The perils of ultra-processed foods are becoming more widely acknowledged, with thousands joining Professor Tim Spector’s Zoe diet and nutrition programme. However, even among UPFs, one food was identified as particularly harmful.

Research carried out this year by Harvard TH Chan School of Public Health scrutinised the diets and health outcomes of over 114,000 American adults spanning more than three decades. The study found that those who consumed the most ultra-processed food had a 4% higher risk of “all-cause mortality” (death from any cause), and an 8% increased risk of death from neurodegenerative diseases such as dementia.

The research pinpointed four main types of foods associated with an increased risk of death:

  • Processed meat
  • Artificially sweetened drink
  • Dairy-based desserts
  • Ultra-processed breakfast foods (eg cereal)

But the Harvard researchers said that, even among those foods: “Processed meat was the type of food most strongly associated with increased risk of all-cause mortality.”

It continued: “Sugar and artificially sweetened beverages, dairy-based desserts and ultra-processed breakfast foods also showed associations with higher all-cause mortality, as did the miscellaneous subgroup, which included mostly artificial sweeteners.”
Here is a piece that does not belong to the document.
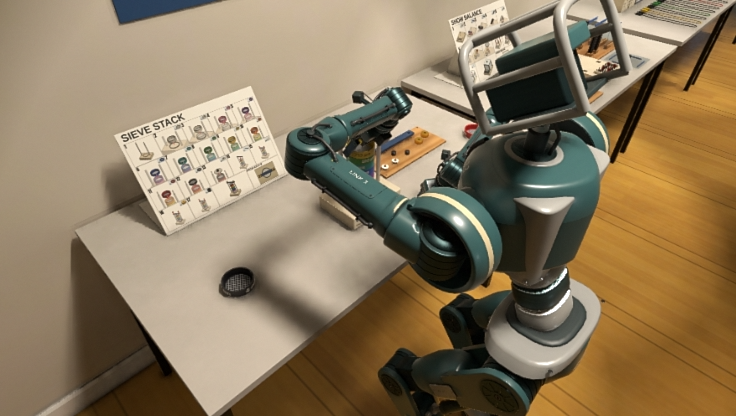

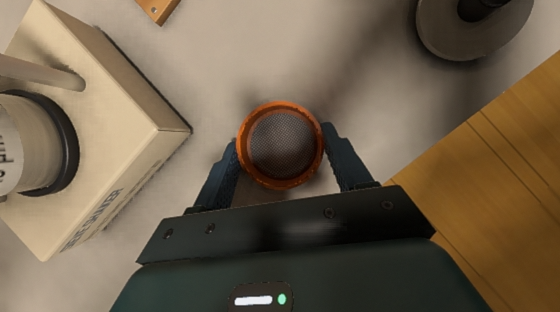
However, they also added that the key to a healthy diet might not involve cutting out all ultra-processed foods but instead ensuring that your overall quality of diet is high. Report author Mingyang Song, an associate professor of clinical epidemiology and nutrition and report author, explained: “Cereals, wholegrain breads… they are also considered ultra-processed food, but they contain various beneficial nutrients like fiber, vitamins and minerals.
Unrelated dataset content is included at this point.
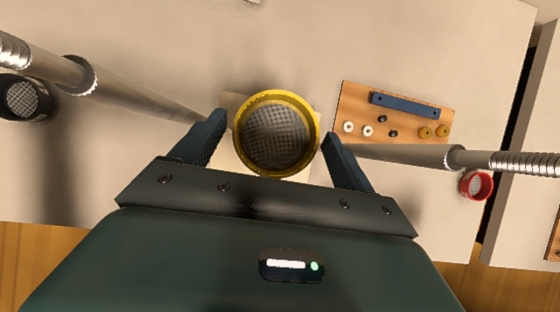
“On the other hand, I do think people should try to avoid or limit the consumption of certain ultra-processed foods, such as processed meat, sugar-sweetened beverages and also potentially artificially sweetened beverages. If people maintain a generally healthy diet, I don’t think they need to be scared.”

Why are ultra-processed foods bad for you?

Ultra-processed foods are vastly altered from their original form, often loaded with chemical additives and born out of intense industrial processes designed to ensure longer shelf life, inflate manufacturer profits and enhance taste to entice consumers. They commonly include excessive quantities of salt, sugars, and fats.

While the full impact of consuming these products may not yet be fully understood, there is an escalating amount of research drawing connections between ultra-processed foods (UPFs) and numerous health complications ranging from heart disease to depression.

But some scientists have flagged that while observational studies do show a link between certain foods and chronic diseases, this does not necessarily mean that ultra-processed foods are directly causing poor health.

In the recent Harvard study, it was noted that the association between UPF consumption and increased mortality risk diminished once researchers accounted for the overall quality of the diet. This points to the possibility that a nutritious diet, packed with vegetables, fruits, legumes, and whole grains, might outweigh the adverse effects of UPFs.

What is ultra-processed food?

Dr Chris Van Tulleken, an infectious diseases physician at University College London and the best-selling author of ‘Ultra-Processed People’, offers a straightforward explanation: “If it’s wrapped in plastic and it contains at least one ingredient that you don’t typically find in a domestic kitchen, then it’s ultra-processed food.”